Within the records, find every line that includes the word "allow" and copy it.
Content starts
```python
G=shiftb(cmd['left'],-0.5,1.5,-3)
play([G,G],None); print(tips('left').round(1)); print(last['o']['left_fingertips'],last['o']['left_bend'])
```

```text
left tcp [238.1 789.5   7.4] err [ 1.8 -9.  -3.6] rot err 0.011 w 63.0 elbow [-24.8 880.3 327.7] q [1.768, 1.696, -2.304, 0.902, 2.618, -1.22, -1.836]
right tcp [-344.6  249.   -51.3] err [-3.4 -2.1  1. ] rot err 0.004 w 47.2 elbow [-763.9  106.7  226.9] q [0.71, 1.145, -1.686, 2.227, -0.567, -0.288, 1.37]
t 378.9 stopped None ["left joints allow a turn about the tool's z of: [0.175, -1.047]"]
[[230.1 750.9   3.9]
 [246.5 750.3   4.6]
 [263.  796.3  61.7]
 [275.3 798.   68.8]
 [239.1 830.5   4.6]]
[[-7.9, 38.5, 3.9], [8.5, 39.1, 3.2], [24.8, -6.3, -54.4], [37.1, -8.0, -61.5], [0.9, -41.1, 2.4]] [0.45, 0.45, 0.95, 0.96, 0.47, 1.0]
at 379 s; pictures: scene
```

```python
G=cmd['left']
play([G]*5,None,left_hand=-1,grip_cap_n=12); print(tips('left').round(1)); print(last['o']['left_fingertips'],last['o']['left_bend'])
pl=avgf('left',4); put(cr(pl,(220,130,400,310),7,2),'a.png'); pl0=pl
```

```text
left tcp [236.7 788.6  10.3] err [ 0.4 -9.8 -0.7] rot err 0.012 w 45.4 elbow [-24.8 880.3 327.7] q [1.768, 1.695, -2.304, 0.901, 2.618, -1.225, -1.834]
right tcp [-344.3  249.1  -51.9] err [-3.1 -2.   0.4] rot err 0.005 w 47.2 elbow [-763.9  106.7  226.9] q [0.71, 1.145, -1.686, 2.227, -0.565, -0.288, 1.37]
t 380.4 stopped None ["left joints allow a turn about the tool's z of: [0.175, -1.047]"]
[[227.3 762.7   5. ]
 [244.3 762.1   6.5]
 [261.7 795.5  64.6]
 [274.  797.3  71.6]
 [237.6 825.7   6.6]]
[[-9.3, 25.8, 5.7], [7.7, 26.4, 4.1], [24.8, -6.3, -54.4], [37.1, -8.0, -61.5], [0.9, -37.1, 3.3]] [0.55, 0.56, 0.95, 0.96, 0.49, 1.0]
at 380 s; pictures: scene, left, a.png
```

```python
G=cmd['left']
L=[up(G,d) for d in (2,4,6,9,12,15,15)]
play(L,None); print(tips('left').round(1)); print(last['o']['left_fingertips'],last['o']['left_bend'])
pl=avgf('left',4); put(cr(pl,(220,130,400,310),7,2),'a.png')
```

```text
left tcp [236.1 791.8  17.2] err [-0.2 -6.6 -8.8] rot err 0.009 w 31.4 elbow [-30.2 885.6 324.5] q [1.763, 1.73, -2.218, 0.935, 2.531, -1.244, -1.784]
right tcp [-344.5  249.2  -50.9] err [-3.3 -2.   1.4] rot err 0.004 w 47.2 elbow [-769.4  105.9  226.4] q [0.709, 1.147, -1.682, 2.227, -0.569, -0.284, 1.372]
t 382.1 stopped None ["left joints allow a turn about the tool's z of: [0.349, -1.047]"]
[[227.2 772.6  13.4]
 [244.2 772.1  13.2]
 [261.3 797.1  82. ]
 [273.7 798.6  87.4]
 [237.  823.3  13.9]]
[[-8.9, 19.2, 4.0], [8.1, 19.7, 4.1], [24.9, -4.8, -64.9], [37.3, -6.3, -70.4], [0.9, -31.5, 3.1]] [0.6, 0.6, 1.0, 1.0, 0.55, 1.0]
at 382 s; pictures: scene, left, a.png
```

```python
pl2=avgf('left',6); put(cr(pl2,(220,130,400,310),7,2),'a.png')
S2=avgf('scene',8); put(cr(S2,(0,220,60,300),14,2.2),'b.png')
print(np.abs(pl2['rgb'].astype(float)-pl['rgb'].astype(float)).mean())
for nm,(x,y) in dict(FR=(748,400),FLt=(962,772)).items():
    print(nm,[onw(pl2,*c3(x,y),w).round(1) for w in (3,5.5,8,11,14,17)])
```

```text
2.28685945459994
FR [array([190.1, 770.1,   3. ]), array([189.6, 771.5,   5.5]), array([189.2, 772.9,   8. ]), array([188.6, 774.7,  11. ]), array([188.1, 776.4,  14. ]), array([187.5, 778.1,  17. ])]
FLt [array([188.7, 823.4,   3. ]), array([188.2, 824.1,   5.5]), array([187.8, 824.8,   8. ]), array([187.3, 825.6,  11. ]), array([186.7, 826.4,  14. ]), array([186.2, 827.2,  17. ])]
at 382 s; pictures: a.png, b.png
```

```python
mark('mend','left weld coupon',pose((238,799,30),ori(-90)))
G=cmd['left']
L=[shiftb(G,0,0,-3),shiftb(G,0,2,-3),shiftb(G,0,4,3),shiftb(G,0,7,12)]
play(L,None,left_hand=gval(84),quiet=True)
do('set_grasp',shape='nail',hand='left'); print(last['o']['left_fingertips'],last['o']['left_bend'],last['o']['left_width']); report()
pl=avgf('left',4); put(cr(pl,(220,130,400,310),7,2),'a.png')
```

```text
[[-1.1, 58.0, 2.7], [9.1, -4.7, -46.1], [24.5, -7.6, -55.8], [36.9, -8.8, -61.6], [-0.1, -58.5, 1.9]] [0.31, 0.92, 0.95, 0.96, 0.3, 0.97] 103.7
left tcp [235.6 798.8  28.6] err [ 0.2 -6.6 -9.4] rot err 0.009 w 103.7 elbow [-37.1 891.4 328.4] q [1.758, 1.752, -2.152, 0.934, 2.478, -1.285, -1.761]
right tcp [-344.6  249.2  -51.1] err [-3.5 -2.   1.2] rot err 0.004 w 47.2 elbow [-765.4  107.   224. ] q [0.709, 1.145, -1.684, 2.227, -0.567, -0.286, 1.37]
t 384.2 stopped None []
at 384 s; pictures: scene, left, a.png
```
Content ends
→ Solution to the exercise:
t 378.9 stopped None ["left joints allow a turn about the tool's z of: [0.175, -1.047]"]
t 380.4 stopped None ["left joints allow a turn about the tool's z of: [0.175, -1.047]"]
t 382.1 stopped None ["left joints allow a turn about the tool's z of: [0.349, -1.047]"]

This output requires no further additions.